Tuesday, April 23, 2013

The Unbearable Whiteness of Being an Andrews Character

I'm not really expecting a lot of diversity from my V.C. Andrews.  She was a lily-white lady writing pretty, sexy novels to appeal to other lily-white ladies at a time, albeit a relatively recent time (within the past thirty years), when the very idea of racial diversity in media was a concept tossed about by high-minded academics in the company of other high-minded academics, most of them white and all of them very probably drunk.  Moreover, the very book that made V.C. Andrews famous took place in a locked room and featured a grand total of six major characters.  There's not a lot of wiggle-room for representation within those perimeters.

But she tried, God love her, she tried.  The very few people of color in Andrewsland are by and large kind, cheerful, generous people who do their best to ease the lives of the (invariably young, white, and clueless) heroines.  When both Heaven and her mother feel out of place in the rambling halls of Farthinggate, they are welcomed into the kitchen by the jovial Rye Whiskey, who dispenses home-cooking and advice.  The Dollangangers are led to safety by the mute housekeeper, Henny Beech. 

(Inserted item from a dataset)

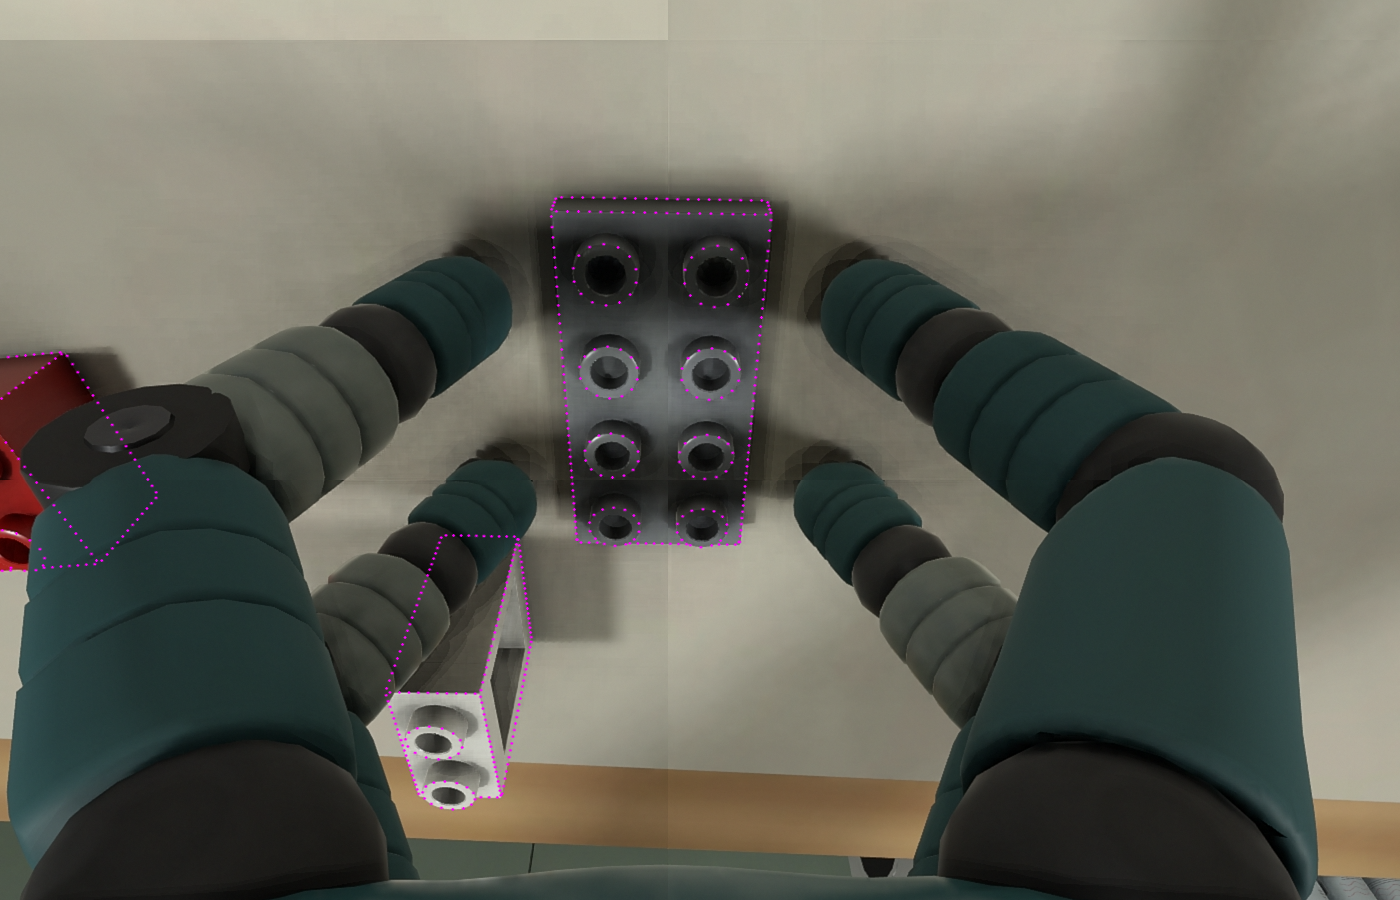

Taken all together, it points to a kind of genteel racism, the logic of which goes something like this: I am a white writer, and as such have no experience with persons of color as individuals.  It's not that I don't like them--heavens no!  It is just that I fear that I, ensconced in my whiteness, can never do justice to their inner nobility, and also because I am secretly terrified of being called a racist.  Therefore I will go out of my way to include them in my work, and furthermore, I will make them dear and kind and decent and well-nigh saintly, prescribing to no negative stereotypes.  How can that possibly be racist?  It's a Scarlett O'Hara attitude, pointing out that the slaves at Tara get a ham every Christmas while never addressing the moral question that there are slaves at Tara.  The trouble with genteel racism is that in the end, it feels as if the author expects a pat on the head for acknowledging the very existence of anyone who isn't white.